Construction contractor Weston Adams last month bought 652 acres of land at Apex Industrial Park for $2.6 million. The site includes a mountain that, according to Clark County records, stands about 900 feet high.

He paid just under $4,000 an acre, a fraction of what homebuilders, apartment developers and others pay for land. But the property sits in an isolated industrial zone northeast of Las Vegas, and Adams plans to level the mountain for construction materials, not build a lucrative housing development.

His purchase comes as construction keeps picking up around the Las Vegas Valley, creating a bigger pool of possible users for Adams’ mining, and as other investors also put money into Apex, albeit with mixed results.

Adams, president of Western States Contracting, is no stranger to Apex. He bought almost 320 acres of land there last year for $735,000, or $2,300 per acre, property records show. Apex locator (Wes Rand Las Vegas Review-Journal)

Adams said on Wednesday that he plans to level the newly acquired mountain, which he said has large reserves of materials such as limestone that can be used in construction projects.

‘Definitely a bargain’

Adams figures it would take 30 to 50 years to flatten the mountain, and he would potentially sell crushed rock to other construction companies or use it himself. As a contractor, Adams said he works mostly “from the ground down,” on utilities, roads and the like.

Western States is based on West Cheyenne Avenue next to North Las Vegas Airport, but Adams said he’s considering moving the company to Apex, which he views as a growth area. He cited North Las Vegas Mayor John Lee’s efforts to spark development there and envisions selling project sites to industrial companies.

Also, the mountain’s purchase price was “definitely a bargain,” he said.

Overall in Southern Nevada, land buyers paid an average of more than $300,000 per acre in the first quarter, according to figures from brokerage Colliers International.

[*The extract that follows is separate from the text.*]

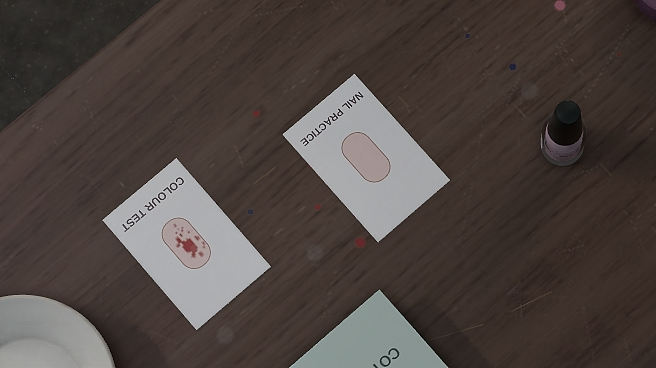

Adams bought the property June 23 from Los Angeles investment firm Colony NorthStar. Formerly known as Colony Capital, the company acquired the site through foreclosure in 2011, records show.

Colony declined to comment.

Flatten it

The site was previously owned by Visicon Group founder Darren Petersen, who by 2007 had filed plans for an asphalt batch plant and rock crusher, county records show. By 2009, there also were plans to level the mountain, a proposal that concerned county staff.

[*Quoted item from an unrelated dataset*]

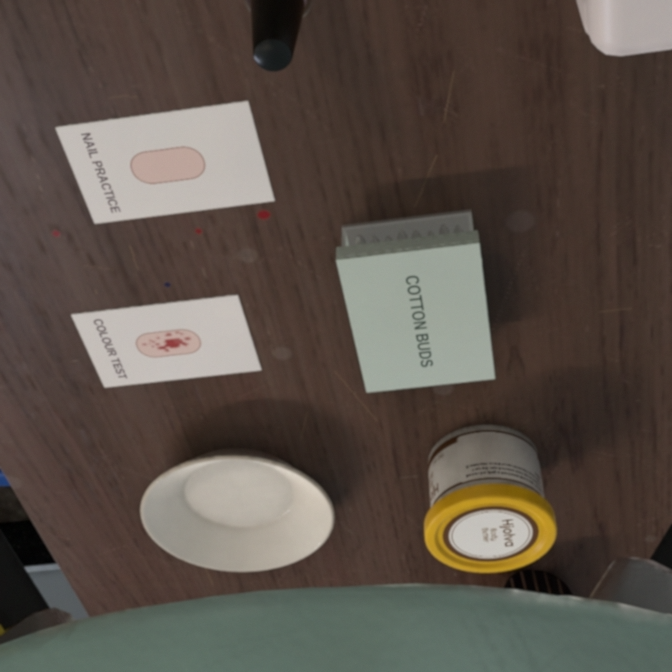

They cited development design standards that aimed to “maximize compatibility with the natural terrain, preserve sensitive environments on the hillside, and encourage the conservation of these areas as visual resources,” records show.

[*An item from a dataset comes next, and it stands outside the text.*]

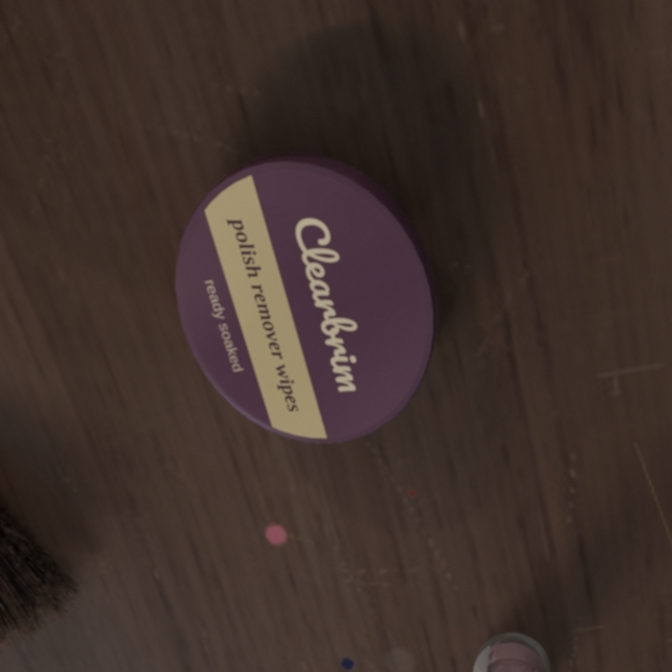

In the end, Petersen apparently left the site untouched — Adams said the property hasn’t had any alterations or development.

Petersen did not respond to requests for comment this week.

Apex, at Interstate 15 and U.S. Highway 93, has plodded along for years with little development, but two new projects there have sparked hopes of a growth spurt and broader economic impact.

Faraday Future, backed by $335 million in Nevada Legislature-approved incentives, has laid out plans for a 3.4 million-square-foot plant that would produce up to 150,000 electric cars per year. The Chinese-backed startup broke ground on the project last year, but construction has stalled amid reports of financial troubles.

Meanwhile, high-speed-transit startup Hyperloop One announced in April that it completed its 1,640-foot long “DevLoop” test track in Apex.

State officials in March 2016 approved a reported $9.2 million worth of incentives for Hyperloop.

More projects could be on the way. Faraday’s plant is the largest project under construction at Apex, but officials are working with a couple of users that would each “account for more capital investment and job creation than Faraday,” North Las Vegas government spokeswoman Delen Goldberg said in an email.

Goldberg declined to elaborate, saying she was bound by nondisclosure agreements.